Why does some people's hair grow lopsided?

 There are people in this world like me that always seem to have uneven hair.  One side has always grown in differently than the other side. Historically, for all my life, I would always get breakage on my right back side of my head.  I always was proned to lopsided hair.  So why is that?  During my 2014 Sisterlocks training, I discovered something amazing.  The curl pattern on my left side of my head is slightly looser than the right side of my head.

If you look at the pictures above with the hair strands in the water, then you will be able to see that the diameter of my curl revolutions are two different sizes.  Also, the looser curl pattern remained floating at the top of the water, but my tighter curl pattern sunk to the bottom of the glass.  I had an "aw-haw" moment.  Two different curl patterns that were behaving differently in water. This was surreal.  I now realized that my hair on my head has always had two different needs as far as regimens.

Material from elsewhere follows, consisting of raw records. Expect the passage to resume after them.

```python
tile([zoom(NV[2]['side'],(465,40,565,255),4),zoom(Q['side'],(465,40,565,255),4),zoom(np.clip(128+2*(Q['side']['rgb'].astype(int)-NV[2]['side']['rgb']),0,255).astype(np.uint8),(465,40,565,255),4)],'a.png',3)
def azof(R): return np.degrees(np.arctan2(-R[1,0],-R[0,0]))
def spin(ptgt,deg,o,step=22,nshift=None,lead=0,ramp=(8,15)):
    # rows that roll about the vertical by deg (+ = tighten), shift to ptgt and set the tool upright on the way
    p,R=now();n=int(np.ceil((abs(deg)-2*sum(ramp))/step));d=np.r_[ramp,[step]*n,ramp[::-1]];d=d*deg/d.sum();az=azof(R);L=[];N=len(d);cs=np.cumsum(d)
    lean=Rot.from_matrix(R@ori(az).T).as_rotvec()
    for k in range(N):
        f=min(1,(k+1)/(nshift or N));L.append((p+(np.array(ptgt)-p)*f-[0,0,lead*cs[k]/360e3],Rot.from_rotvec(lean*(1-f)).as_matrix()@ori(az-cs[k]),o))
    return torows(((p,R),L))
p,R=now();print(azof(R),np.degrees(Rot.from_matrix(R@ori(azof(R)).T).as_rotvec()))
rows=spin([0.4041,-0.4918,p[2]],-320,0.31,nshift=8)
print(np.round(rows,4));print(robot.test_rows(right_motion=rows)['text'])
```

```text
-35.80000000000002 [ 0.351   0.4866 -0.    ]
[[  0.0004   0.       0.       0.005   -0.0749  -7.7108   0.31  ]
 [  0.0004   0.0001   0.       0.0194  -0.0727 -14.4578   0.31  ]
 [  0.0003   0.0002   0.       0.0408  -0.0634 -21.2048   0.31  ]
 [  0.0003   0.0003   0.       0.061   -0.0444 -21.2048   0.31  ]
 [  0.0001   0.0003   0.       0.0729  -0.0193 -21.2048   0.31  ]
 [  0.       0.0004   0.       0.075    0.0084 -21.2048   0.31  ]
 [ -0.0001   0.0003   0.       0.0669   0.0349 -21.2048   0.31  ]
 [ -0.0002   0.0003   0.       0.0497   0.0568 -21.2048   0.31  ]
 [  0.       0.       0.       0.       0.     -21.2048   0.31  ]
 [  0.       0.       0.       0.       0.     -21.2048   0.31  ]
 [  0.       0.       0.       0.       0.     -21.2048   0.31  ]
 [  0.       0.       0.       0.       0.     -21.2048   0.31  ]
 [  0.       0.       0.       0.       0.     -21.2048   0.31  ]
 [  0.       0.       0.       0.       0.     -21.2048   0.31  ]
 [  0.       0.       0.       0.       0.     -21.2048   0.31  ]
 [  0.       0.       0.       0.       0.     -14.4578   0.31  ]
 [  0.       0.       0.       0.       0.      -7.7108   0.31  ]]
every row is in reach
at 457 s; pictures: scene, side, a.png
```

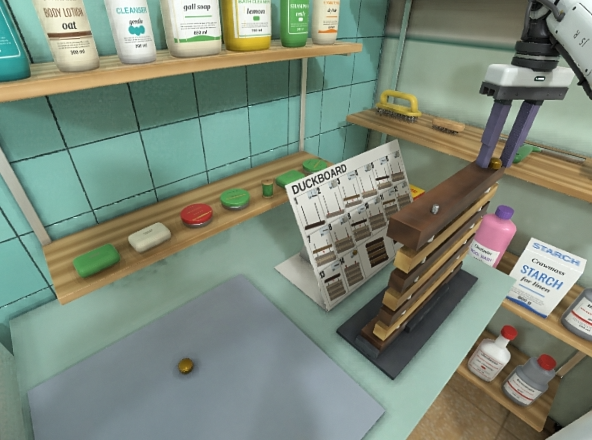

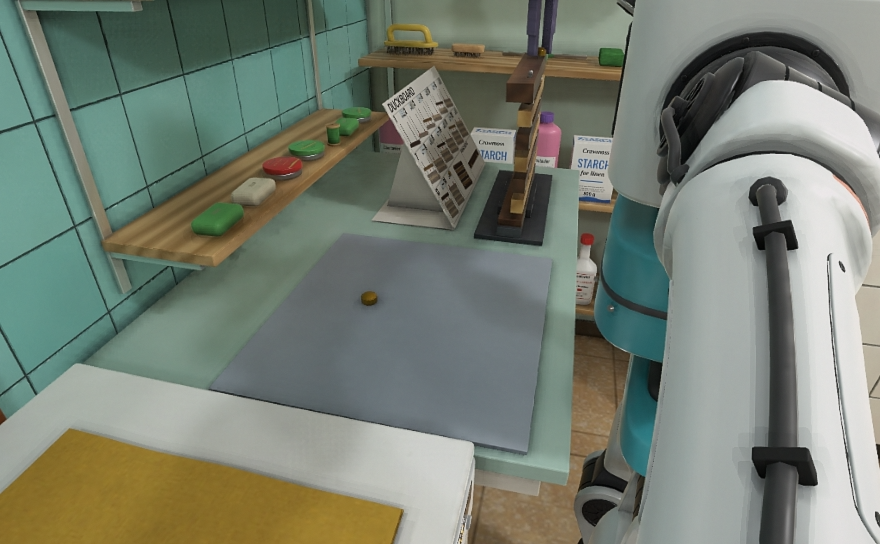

My looser curl pattern remained a long strand, but the tighter curl pattern seemed so fragile that I only could grab short strands.  Simply amazing.  So the reason why my hair has historically grown in lopsided is because I had two different curl patterns on each side of my head.  The side that was most sensitive to breakage has the tightest curl pattern.  By locking my hair and staying away from chemicals, I believe for once in my life, I will be able to maintain even length hair.

If you are interested in checking out your own head for curl pattern variations, then try this texture test:

1) Get a clear tumbler of water and sit it on paper that is the opposite color of your hair.
2) Make sure there is at least 3 inches of water in the glass.  You want to see if your hair sunks to the bottom of the glass or not
3) Harvest strands from various areas of your head by running your fingers through your natural hair or your locks.
4) Put the strands into the glass of water and see if they float or sunk .  Look at the curl diameters to compare if they are all consistent or not.